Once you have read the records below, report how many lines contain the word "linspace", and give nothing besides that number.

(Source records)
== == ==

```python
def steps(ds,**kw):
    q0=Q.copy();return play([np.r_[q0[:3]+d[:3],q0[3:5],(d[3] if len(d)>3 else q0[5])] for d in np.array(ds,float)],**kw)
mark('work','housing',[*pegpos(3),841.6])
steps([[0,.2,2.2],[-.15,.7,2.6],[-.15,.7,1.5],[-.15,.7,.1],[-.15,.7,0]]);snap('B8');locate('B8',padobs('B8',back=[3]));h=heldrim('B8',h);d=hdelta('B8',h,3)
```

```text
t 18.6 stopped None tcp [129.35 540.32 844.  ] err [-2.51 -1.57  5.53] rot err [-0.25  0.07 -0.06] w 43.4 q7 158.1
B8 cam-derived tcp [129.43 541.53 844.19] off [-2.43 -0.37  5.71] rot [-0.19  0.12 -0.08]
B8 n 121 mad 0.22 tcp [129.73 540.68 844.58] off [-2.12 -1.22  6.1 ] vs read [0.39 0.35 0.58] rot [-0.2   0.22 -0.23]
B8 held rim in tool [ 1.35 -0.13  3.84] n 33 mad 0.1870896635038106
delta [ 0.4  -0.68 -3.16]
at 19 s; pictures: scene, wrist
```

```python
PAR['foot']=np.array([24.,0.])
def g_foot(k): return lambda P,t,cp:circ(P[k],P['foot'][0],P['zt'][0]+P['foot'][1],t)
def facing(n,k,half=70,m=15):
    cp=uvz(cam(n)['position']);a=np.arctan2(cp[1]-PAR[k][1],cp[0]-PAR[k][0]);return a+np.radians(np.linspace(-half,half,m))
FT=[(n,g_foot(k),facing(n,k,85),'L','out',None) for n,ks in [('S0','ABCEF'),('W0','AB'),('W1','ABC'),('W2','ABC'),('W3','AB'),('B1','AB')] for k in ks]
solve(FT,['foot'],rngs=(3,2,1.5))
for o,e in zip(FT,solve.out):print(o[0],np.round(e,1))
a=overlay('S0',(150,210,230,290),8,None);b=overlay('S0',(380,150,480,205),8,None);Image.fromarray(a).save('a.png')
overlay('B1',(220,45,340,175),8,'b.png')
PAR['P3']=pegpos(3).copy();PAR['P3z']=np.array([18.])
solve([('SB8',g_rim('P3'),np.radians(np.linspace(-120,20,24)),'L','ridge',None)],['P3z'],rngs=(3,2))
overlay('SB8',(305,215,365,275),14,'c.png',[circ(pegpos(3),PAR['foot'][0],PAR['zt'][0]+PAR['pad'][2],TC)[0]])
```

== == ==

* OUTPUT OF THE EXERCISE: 2